By Nolan Trowe: For Complete Post, Click Here…
It costs me around $1,000 a month to urinate. That’s more than $30 a day. My catheters are just one of the essential medical devices that I need to survive. Since having a spinal cord injury in 2016, I have what’s called a neurogenic bladder. I can’t relieve myself without the use of an intermittent catheter, which means I have to make sure I have enough of them to get me through to the next shipment from my medical supply company.
The anxiety of rationing how many times a day you can urinate is exhausting. Imagine you only have enough supplies to go five or six times. Sure, there are the obvious physical dangers of such rationing: higher risk for urinary tract infections, dehydration, autonomic dysreflexia and so on. However, the worst part of all of it is the anguish and despair that one feels when they are running out of something that they quite frankly cannot live without. No exceptions.

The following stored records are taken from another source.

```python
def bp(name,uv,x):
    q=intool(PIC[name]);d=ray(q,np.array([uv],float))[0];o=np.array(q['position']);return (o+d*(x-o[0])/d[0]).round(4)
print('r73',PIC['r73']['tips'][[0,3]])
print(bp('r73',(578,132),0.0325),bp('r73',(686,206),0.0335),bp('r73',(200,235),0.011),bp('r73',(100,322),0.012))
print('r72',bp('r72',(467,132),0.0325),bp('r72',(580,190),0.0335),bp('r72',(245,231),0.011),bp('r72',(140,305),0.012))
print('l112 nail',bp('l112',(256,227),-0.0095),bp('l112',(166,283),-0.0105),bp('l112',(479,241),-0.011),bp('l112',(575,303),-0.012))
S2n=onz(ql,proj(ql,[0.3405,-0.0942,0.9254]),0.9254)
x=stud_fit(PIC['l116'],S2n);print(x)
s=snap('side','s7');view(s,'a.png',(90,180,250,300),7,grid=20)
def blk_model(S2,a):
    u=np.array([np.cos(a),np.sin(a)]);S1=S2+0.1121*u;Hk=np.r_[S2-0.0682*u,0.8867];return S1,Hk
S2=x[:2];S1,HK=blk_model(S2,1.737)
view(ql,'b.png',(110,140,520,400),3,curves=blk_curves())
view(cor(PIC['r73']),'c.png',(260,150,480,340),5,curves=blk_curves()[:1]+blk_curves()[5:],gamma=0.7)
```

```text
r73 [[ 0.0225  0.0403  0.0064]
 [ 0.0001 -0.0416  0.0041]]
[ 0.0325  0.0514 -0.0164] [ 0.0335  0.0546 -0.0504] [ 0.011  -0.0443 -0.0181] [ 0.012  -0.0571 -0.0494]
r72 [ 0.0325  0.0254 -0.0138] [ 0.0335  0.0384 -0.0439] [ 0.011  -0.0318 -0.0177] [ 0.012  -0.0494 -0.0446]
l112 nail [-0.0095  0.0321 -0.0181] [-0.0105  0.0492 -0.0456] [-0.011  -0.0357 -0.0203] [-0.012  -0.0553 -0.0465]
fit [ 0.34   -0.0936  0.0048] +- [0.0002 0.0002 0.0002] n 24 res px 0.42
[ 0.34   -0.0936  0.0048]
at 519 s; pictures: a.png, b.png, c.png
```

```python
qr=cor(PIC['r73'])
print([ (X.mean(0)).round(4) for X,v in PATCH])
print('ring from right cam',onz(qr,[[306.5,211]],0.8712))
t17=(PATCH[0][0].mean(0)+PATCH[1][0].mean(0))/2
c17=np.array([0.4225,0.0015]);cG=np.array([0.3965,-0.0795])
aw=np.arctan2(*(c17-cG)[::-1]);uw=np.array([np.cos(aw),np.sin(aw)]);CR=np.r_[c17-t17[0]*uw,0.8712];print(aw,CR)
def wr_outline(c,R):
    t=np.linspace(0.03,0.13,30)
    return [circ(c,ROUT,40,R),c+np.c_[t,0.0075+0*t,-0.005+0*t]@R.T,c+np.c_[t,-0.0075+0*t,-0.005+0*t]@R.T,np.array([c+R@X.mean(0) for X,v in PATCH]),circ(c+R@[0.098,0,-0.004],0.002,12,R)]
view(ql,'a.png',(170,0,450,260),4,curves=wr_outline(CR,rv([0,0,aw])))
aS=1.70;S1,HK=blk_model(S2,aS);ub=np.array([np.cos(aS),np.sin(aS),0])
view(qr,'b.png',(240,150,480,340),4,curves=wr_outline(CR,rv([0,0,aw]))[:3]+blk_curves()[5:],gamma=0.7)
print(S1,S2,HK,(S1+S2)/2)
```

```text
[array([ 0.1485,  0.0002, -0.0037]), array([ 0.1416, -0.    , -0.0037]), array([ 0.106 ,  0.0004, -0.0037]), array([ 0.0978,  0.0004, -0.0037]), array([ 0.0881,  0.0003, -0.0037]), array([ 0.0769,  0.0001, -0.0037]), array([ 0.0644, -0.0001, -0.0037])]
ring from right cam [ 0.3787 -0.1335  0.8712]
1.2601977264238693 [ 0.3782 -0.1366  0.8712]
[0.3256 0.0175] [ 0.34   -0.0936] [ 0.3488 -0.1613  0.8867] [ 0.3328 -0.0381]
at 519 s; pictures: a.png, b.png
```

In March 2020, as people scrambled about buying up all of the hand sanitizer, wipes, toilet paper, gloves, and God knows what else, I really only had two things on my mind. One, my catheters and two, my nerve medications. The pandemic highlighted for me, as it did for many people with disabilities, just how vulnerable we are when it comes to disaster preparedness. My mind reeled as more and more establishments shuttered their doors. Was the world ending? And if it was, how in the hell was I going to get my catheters? How would I survive?